When asked how they developed the name Alchemy for their company, Jessica responds that with each spice blend that they create, one has the opportunity to move from the bland to the whimsical. Merriam-Webster’s dictionary definition of alchemy is “a power or process of transforming something common into something special.” The Chevaliers are constantly transforming their company. New blends are in the offing for this year. Brownie mixes, made from organic free trade chocolate and all natural ingredients will soon hit the market in flavors such as ancho cherry cocoa. If their brownie mixes offer any parallel to their creative, tasty spices, Alchemy’s sweet new boxes will fly off the shelves!
You may wish to try one of Alchemy’s most popular spice blends: Ole’ Mole’! Here is a simple recipe to create your own mole’ sauce.
Easy Ole’ Mole’
Serve this mole sauce with corn tortillas over turkey, chicken, or sautéed vegetables.

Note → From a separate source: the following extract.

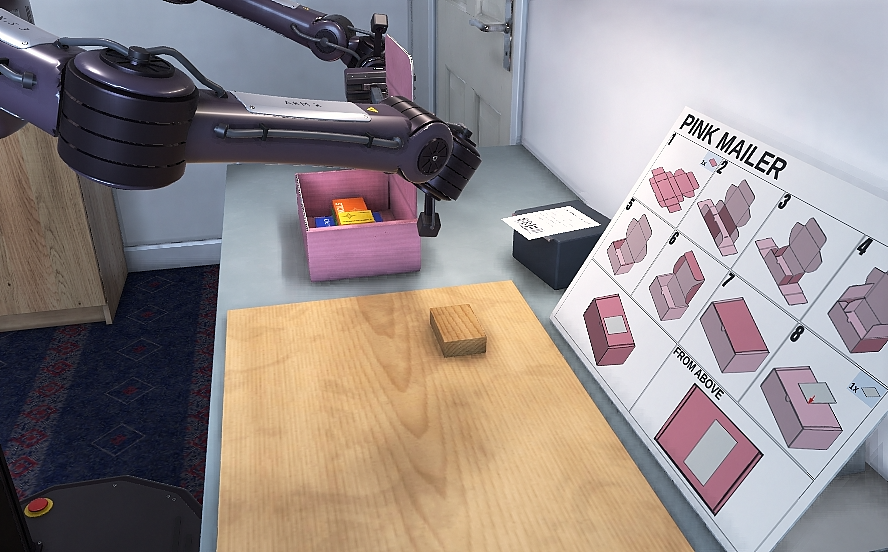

1 to 2 Tablespoons lard or vegetable oil
1 plantain, chopped
1 Tablespoon raisins
¼ cup pecans
2 Tablespoons sesame seeds
1 small onion, chopped
4 garlic cloves, minced
4 tomatillos, chopped
2 tomatoes, chopped
2 teaspoons salt
1 Tablespoon, plus 2 teaspoons Ole’ Mole’
3+ cups poultry or vegetarian broth
In a large pot over medium heat, add lard or vegetable oil. When the shortening is hot, add the plantain and cook for five minutes, until browned and soft. Remove the plantain from the pot. Add the raisins and fry them until plump, about one minute. Remove the raisins. Add the pecans and cook until toasted, about two minutes. Remove the pecans. Add the sesame seeds and cook until toasted, about two minutes. Remove the sesame seeds. Add the onion and cook until soft, about three minutes. Remove the onion. Add the garlic and cook until soft, about 3 minutes. Remove the garlic. Next, add the tomatillos and tomatoes. Cook these for approximately ten minutes, or until they become juiceless and thick. Add the plantain, raisins, pecans, sesame seeds, onion, and garlic to the tomatillo/tomato mixture. Add salt and Ole’ Mole’. Allow the ingredients to meld over the heat for approximately five minutes. Remove the pot from the heat.
Very carefully, place this hot mixture in a blender and puree. Begin adding broth slowly to loosen the mixture. When the mole’ is the consistency of a smoothie, strain it through a mesh sieve to remove any chunks that may remain. When ready, reheat the mole, and serve.
Note: This recipe makes enough mole’ sauce for approximately five pounds of meat or veggies.